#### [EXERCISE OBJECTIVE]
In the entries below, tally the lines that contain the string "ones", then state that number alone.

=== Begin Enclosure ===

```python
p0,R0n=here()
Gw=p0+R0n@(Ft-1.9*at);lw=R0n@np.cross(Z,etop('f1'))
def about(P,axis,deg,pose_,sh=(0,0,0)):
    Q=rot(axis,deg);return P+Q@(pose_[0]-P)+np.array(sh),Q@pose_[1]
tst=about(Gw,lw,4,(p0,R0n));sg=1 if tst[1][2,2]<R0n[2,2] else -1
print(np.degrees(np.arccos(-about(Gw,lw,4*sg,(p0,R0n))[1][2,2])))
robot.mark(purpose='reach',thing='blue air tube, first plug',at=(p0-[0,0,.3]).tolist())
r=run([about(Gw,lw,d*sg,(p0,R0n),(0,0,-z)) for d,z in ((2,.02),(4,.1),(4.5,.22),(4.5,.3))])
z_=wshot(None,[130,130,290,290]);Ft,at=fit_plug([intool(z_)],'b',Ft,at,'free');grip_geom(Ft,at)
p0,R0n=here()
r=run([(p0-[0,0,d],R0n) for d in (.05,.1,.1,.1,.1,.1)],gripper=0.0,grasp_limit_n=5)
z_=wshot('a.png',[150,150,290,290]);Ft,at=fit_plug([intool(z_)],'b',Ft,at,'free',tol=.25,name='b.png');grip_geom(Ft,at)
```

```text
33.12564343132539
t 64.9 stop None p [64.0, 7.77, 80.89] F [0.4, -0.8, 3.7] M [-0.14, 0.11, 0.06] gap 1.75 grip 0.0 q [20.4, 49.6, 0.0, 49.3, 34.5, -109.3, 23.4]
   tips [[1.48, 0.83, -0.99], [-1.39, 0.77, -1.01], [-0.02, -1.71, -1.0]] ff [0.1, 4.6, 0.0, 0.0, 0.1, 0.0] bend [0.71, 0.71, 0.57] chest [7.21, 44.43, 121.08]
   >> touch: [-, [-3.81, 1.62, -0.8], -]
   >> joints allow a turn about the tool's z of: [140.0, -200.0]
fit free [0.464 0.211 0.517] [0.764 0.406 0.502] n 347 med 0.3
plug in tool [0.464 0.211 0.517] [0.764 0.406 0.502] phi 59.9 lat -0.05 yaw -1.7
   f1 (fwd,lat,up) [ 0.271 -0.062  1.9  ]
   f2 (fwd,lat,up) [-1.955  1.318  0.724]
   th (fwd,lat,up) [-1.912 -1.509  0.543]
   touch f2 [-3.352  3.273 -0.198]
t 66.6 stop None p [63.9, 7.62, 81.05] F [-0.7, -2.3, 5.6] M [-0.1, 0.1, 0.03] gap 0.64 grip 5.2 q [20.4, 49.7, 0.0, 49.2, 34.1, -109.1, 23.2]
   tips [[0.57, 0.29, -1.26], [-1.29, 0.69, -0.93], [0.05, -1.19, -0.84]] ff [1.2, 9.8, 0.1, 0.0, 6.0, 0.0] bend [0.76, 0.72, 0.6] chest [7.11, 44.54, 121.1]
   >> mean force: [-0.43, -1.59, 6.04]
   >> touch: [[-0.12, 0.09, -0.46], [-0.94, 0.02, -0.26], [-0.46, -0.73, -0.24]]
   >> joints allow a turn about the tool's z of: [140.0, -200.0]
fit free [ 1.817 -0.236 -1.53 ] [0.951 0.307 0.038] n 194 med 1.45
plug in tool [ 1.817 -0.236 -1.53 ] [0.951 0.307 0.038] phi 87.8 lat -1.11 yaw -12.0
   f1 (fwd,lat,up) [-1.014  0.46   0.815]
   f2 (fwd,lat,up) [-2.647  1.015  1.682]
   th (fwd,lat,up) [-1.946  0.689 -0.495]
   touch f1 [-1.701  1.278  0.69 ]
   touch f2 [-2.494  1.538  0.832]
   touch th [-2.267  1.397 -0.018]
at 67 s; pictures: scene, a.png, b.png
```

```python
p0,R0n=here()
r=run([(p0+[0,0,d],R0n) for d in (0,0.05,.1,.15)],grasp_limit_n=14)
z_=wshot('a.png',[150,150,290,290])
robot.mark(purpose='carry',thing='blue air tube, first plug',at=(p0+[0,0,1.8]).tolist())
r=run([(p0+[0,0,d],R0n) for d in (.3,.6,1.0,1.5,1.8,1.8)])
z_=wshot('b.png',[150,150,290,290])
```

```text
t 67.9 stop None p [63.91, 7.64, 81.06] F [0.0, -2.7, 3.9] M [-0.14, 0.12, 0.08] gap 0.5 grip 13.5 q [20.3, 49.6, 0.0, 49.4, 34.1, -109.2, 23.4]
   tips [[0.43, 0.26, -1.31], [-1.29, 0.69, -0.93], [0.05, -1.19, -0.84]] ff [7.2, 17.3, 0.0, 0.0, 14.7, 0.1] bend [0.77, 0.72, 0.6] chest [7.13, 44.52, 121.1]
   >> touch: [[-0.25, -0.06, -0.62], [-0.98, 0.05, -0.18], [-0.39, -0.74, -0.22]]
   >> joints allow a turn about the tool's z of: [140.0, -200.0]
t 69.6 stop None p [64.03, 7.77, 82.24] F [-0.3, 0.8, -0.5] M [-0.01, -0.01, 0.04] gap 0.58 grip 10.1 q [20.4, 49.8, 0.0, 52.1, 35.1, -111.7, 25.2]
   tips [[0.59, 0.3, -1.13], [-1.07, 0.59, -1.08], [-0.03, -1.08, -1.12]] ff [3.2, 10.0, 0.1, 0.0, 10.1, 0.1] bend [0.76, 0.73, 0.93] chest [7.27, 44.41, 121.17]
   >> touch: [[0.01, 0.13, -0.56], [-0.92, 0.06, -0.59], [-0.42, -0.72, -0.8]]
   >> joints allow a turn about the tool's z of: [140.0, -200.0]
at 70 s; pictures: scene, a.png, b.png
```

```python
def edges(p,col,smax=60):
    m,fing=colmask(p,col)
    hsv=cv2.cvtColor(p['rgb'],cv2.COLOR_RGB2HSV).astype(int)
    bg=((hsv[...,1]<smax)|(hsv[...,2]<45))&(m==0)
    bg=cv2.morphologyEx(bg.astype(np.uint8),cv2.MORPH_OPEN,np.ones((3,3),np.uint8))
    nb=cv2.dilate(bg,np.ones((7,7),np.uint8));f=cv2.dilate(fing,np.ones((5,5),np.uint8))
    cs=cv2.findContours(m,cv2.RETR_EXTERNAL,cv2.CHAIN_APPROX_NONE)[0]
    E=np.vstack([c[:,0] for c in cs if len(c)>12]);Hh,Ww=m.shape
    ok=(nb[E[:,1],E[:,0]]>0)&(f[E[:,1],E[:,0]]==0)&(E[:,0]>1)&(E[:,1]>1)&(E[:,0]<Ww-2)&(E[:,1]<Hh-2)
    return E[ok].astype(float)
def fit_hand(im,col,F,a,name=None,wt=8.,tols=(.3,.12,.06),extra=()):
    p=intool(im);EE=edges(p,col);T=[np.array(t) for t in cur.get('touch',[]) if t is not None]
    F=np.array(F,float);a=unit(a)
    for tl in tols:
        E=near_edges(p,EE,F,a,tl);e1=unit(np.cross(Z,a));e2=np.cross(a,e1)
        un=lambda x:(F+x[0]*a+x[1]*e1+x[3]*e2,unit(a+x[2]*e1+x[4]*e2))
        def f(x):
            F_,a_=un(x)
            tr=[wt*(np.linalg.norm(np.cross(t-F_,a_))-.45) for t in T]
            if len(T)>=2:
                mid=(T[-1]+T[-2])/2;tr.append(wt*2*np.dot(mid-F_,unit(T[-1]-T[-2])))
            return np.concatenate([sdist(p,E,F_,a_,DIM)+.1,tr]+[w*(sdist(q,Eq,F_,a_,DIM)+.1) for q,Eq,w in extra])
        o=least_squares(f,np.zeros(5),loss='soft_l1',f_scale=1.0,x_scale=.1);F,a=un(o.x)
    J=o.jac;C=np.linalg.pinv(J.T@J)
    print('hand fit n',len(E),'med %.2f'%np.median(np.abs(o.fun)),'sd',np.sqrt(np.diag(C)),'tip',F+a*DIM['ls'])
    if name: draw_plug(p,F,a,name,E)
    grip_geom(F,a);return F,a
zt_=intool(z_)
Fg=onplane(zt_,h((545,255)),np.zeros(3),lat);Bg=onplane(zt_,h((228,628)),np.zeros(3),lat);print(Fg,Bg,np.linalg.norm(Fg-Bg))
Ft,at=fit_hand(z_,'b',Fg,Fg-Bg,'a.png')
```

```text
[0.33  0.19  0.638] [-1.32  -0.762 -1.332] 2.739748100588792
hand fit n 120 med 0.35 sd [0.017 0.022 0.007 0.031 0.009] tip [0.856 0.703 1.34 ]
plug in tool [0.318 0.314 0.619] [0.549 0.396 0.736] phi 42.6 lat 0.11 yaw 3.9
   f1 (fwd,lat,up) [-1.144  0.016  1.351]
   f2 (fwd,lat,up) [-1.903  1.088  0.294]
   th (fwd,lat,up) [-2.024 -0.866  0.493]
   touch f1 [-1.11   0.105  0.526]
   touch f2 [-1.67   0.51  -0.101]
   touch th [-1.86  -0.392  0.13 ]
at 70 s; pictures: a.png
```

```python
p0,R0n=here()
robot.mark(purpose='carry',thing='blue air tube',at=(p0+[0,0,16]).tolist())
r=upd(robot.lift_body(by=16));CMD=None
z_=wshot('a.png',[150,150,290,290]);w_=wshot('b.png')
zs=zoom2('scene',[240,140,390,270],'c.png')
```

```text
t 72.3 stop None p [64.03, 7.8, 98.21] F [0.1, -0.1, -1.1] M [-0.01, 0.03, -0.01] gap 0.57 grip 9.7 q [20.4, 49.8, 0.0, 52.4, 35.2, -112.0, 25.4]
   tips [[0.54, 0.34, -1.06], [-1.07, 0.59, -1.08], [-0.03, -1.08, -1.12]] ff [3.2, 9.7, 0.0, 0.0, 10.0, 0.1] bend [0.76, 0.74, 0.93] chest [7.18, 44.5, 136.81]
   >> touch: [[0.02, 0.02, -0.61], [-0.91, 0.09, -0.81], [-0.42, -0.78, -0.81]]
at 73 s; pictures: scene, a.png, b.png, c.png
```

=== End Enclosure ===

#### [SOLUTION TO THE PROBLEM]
2